Not least on the audience - who during the evening's first competition in Gothenburg showed that schlager works best in interaction with an audience.

Magic just doesn't happen the same way in an empty arena.

There was something to cheer about during the evening's competition, even if the audience seemed a little shy at first.

The starting field of artists was like a really good mixed bag of loose candy, on stage completely new faces were combined in these contexts with experienced schlager foxes.

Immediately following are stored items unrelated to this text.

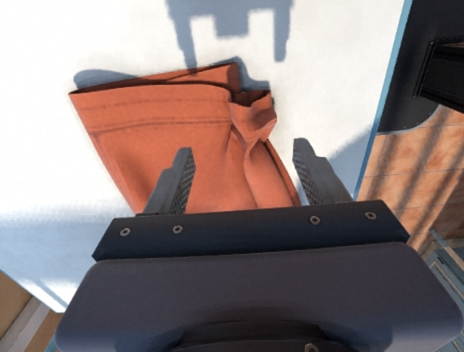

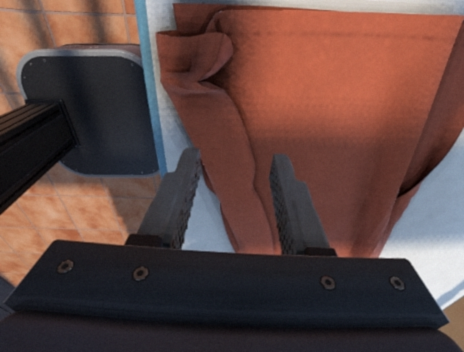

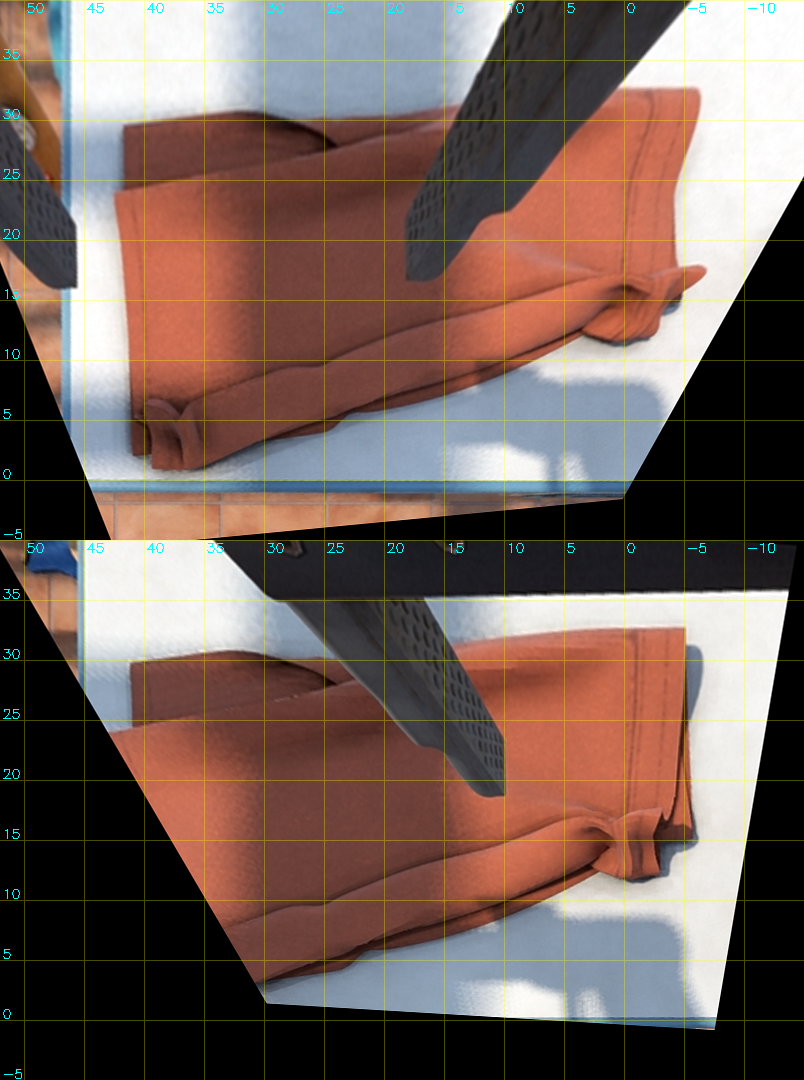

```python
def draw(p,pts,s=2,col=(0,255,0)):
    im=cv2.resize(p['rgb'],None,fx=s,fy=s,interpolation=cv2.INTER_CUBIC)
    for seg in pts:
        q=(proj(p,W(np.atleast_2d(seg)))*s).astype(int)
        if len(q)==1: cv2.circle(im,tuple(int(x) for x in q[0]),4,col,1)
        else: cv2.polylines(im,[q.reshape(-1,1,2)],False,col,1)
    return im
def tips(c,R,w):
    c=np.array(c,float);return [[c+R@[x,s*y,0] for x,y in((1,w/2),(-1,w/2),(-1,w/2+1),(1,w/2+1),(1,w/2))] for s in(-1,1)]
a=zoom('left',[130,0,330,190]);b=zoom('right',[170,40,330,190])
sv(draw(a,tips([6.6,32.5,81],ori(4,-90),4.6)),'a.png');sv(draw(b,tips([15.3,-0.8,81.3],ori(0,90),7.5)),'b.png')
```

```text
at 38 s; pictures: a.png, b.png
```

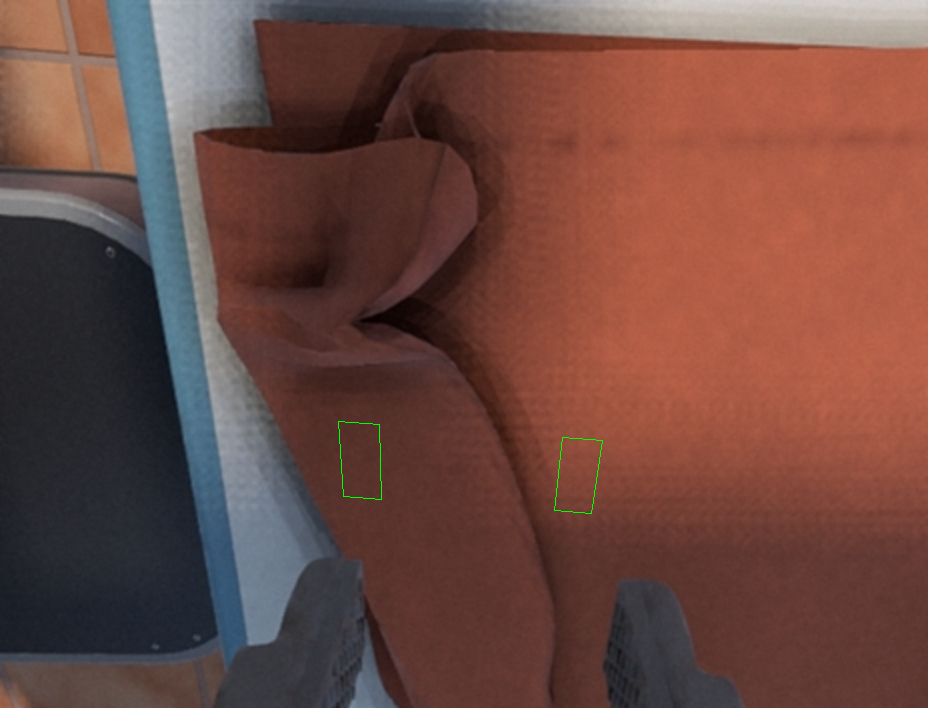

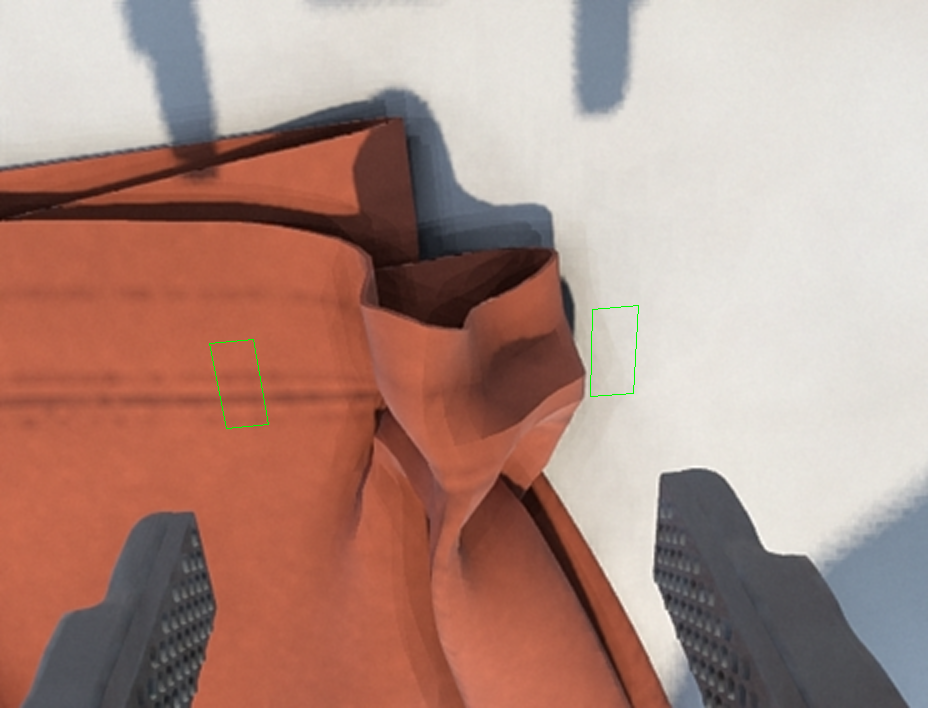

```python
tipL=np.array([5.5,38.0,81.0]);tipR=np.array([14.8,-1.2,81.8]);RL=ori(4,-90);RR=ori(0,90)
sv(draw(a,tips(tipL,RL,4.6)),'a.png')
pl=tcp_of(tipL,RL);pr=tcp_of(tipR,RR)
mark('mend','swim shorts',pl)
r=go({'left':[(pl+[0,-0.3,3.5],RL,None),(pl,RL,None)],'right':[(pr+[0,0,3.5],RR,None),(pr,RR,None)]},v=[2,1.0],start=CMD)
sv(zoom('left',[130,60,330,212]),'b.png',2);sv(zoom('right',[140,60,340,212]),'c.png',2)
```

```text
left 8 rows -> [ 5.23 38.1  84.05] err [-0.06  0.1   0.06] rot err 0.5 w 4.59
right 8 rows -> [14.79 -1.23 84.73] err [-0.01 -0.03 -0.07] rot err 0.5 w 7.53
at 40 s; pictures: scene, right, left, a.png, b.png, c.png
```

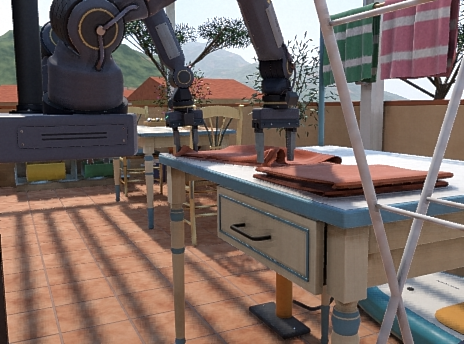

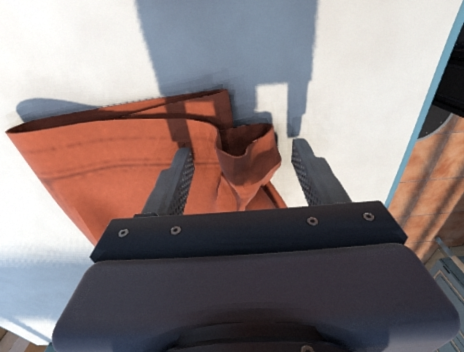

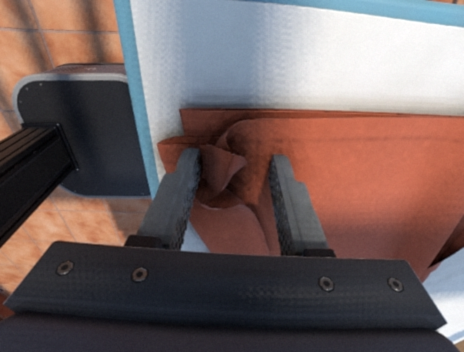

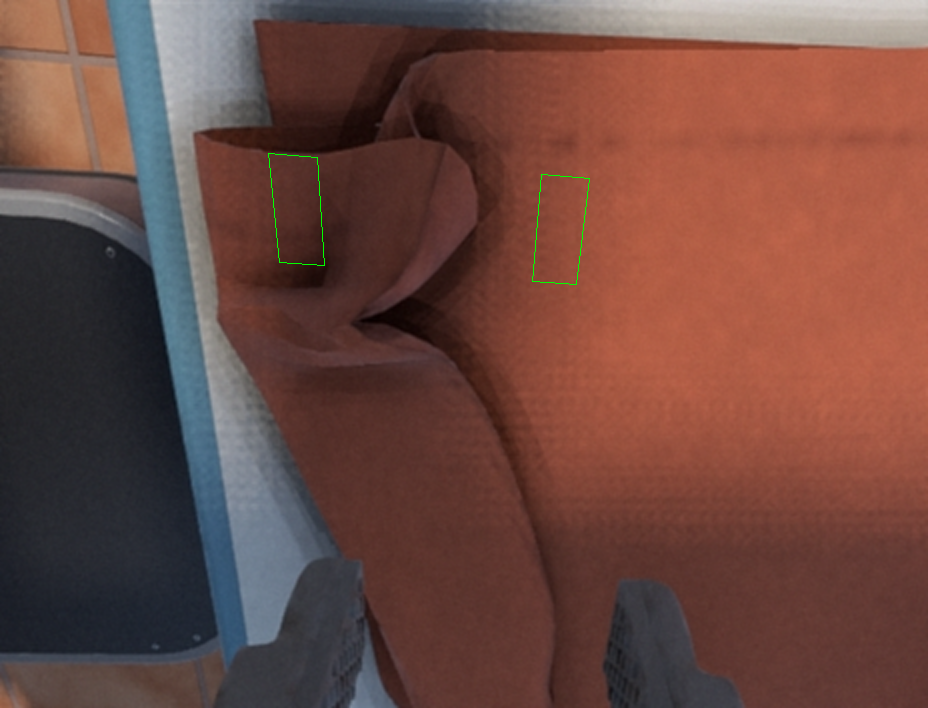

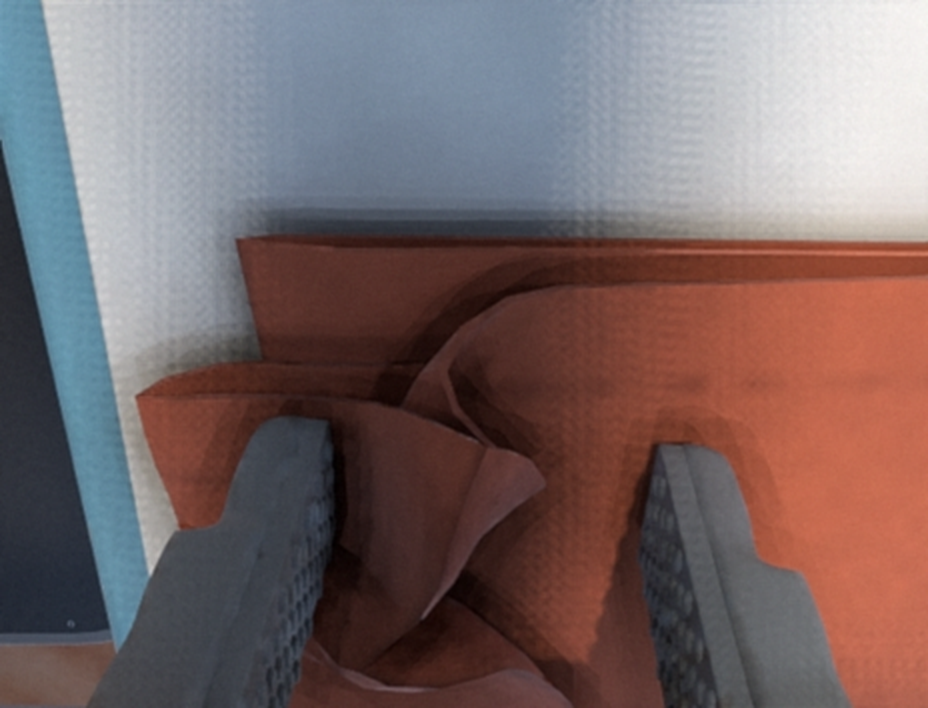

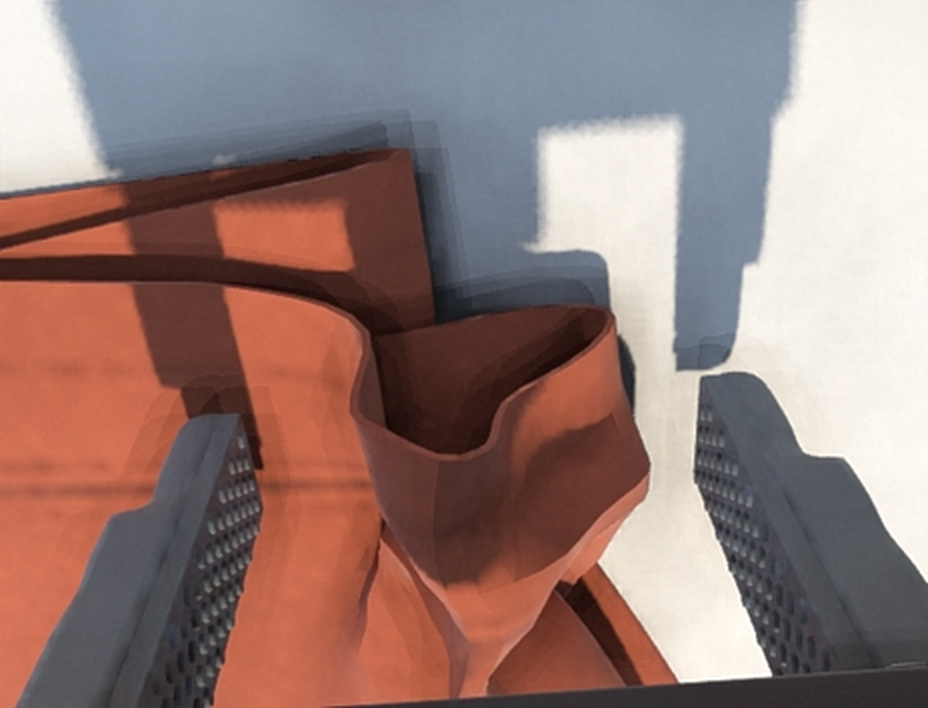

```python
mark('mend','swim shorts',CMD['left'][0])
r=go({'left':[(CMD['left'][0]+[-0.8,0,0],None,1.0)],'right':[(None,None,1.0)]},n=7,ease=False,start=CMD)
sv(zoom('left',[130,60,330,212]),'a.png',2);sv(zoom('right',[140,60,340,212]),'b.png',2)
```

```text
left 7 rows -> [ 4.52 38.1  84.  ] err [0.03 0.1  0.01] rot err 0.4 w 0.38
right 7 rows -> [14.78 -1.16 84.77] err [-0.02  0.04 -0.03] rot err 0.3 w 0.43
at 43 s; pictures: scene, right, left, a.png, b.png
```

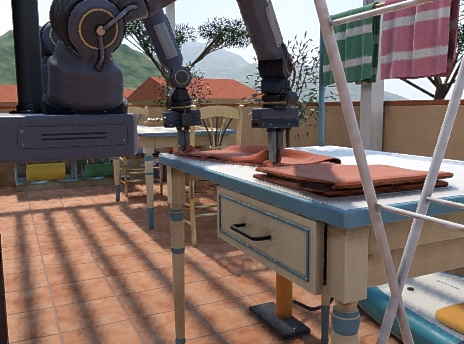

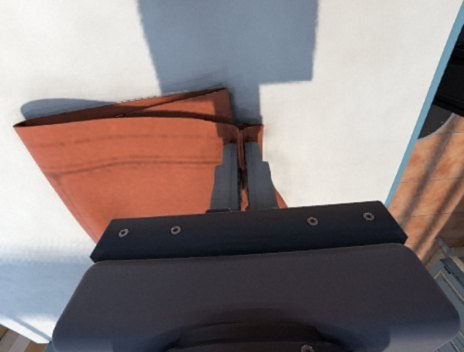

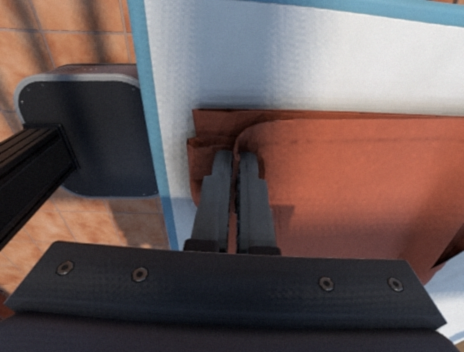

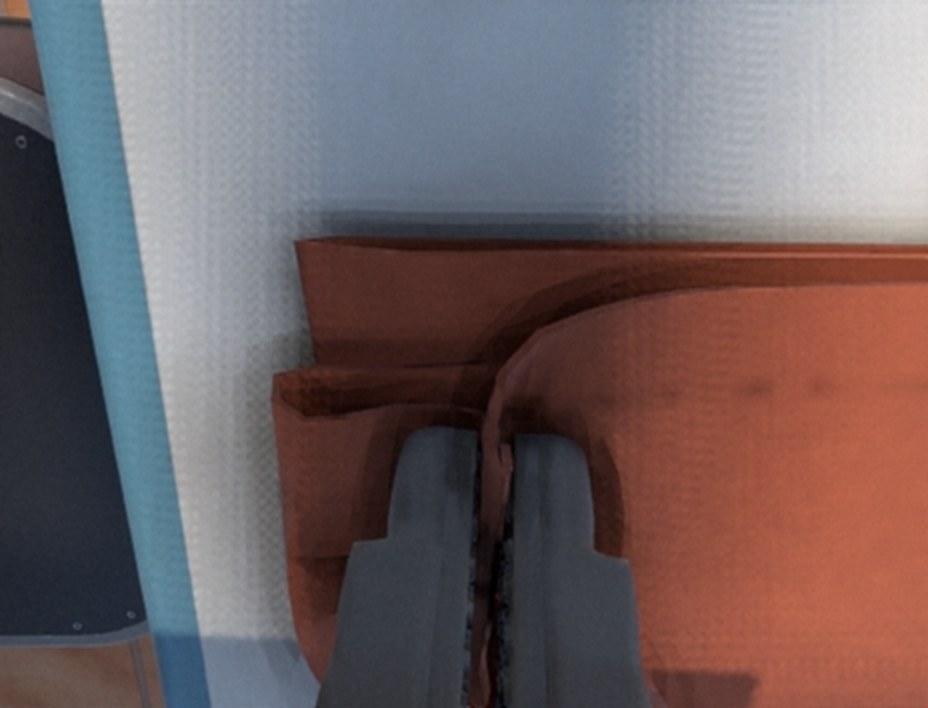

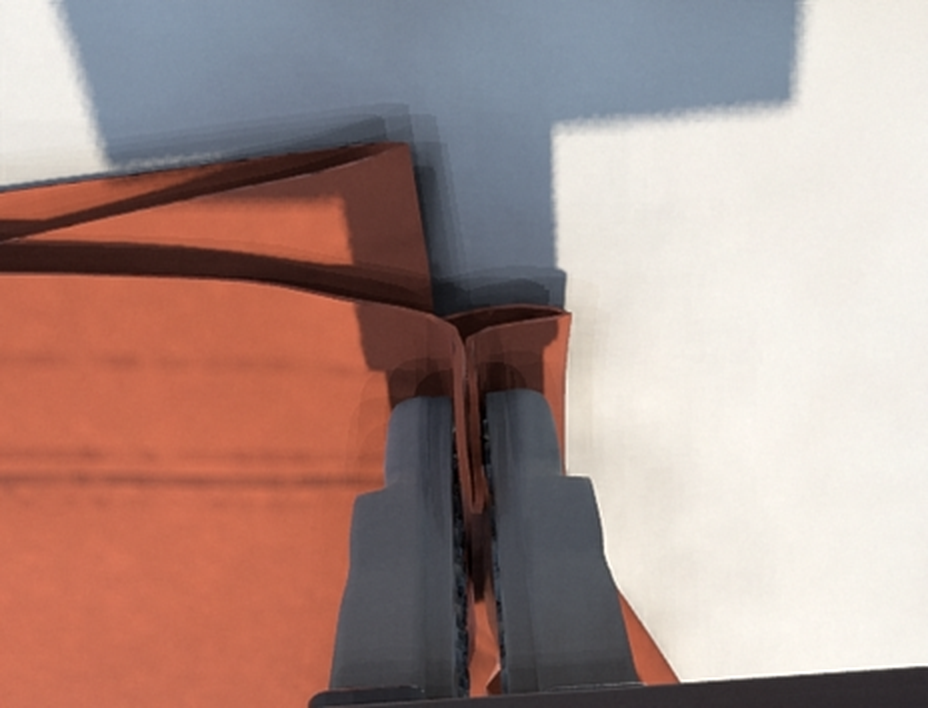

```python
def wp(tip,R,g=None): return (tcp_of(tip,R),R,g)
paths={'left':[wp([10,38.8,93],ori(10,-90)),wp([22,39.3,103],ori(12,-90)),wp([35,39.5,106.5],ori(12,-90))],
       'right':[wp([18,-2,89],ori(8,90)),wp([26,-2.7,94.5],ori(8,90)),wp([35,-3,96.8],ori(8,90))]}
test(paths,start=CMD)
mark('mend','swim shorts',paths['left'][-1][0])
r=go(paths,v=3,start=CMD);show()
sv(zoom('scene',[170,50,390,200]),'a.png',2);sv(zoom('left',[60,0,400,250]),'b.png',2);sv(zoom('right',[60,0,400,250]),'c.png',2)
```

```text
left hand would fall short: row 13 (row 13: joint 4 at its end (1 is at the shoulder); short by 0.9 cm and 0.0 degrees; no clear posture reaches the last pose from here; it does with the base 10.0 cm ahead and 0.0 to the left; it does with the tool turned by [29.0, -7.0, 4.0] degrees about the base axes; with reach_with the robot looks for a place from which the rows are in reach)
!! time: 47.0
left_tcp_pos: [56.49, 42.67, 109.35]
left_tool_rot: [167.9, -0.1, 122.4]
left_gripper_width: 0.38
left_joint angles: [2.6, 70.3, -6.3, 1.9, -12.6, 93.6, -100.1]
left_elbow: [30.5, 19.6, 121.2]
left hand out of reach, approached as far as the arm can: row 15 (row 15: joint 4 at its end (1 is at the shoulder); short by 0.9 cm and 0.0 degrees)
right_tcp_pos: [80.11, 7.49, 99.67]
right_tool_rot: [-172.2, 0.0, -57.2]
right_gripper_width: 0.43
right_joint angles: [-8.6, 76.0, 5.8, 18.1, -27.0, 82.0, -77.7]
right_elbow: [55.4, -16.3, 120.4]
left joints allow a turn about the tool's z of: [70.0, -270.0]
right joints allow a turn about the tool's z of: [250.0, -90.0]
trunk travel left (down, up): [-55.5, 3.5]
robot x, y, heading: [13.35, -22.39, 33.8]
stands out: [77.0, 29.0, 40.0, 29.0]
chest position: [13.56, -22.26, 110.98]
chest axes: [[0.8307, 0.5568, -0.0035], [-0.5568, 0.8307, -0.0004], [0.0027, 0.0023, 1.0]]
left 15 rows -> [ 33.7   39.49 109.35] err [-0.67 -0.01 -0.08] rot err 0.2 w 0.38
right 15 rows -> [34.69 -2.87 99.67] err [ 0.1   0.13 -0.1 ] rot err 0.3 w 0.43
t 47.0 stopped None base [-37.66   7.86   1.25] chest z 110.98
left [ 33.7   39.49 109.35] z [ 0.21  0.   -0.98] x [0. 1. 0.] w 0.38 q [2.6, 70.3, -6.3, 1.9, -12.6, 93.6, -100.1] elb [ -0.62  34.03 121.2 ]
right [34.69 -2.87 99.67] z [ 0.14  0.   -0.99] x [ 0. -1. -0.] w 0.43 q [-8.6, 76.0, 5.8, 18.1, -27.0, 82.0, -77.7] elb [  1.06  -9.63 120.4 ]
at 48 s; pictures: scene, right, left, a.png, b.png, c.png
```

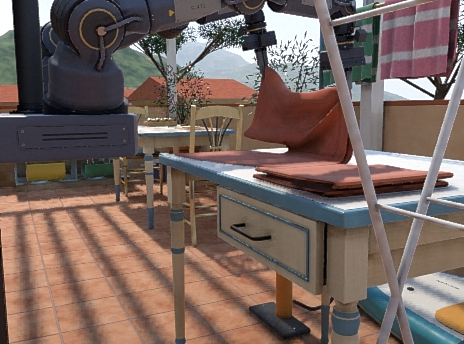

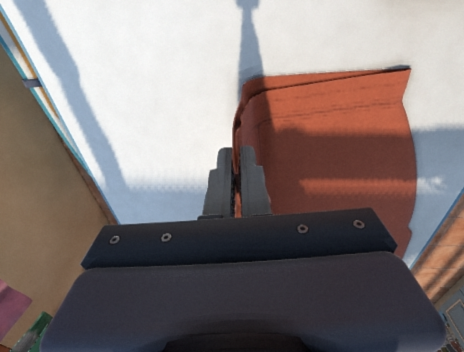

A well-known face was Tone Sekelius who dared a little more than the last time she competed, Sweden's new mello-queen offered a stable delivery with unfortunately a slightly sleepy song, but it was enough all the way to the final.

"All the songs are about the same thing"

Mello king Jon Henrik Fjällgren appeared in an unexpected trio.

Together with Arc North and Adam Woods, the trio offered electronic pop music, and somewhere this number rings the whole competition – a folk party in representation.

That applied to both the music and the people.

Everyone was going.

In terms of text, however, one theme dominated.

All the songs were about the same thing – namely *drum roll* love.

Victor Crone and Rejhan sang about romantic love, Elov & Beny, Loulou Lamotte and Tone Sekelius sang about loving yourself while Ewa Roos and Eva Rydberg sang about the love of life.

Emotional?

Perhaps.

Unusual?

Absolutely not.

Suitable?

Yes, in these times of crisis, we can treat ourselves to pay tribute to the most basic.

To love.

But it's a bit boring.

"Stable like no other"

Speaking of newfound love.

Swedes can't seem to get enough of epa-dunk.

Now the phenomenon has also infiltrated the Melodifestivalen, which feels like a natural step for the genre that thundered out of nowhere into the top charts last year.

Elov & Beny's "Raggen går" drills into the skull and builds a nest there.

Yes, there is a chance, or depending on how you look at it: a risk, that the epa can will represent Sweden in the Eurovision Song Contest 2023.

The presenters then?

Did Farah Abadi measure up when she now stepped up in rank from sidekick to host of Melodifestivalen itself.

Stable like no other, she steered the ship into port, but a real show needs an unstable moment to get that nerve.

Lucky then that Abadi has an even more lively personality by her side in the form of comedian Jesper Rönndahl, who stirred the pot.

Half-naked balloon dance

The dialect jokes didn't quite fly.

Was that even the point?

Could 2023 be the year we stop joking that Gothenburg is the capital of puns.

Then there was that thing with the balloon.

What does Rönndahl really want to say with his half-naked balloon dance.

Is he born again?

Is Melodifestivalen reborn?

Is it a comment on the tough years without an audience.

The number leaves behind a smile, and a puzzlement.

The whole thing can be summed up with tonight's Gothenburg version of Karin Boye's poem:

"Yes, of course it hurts when buds break."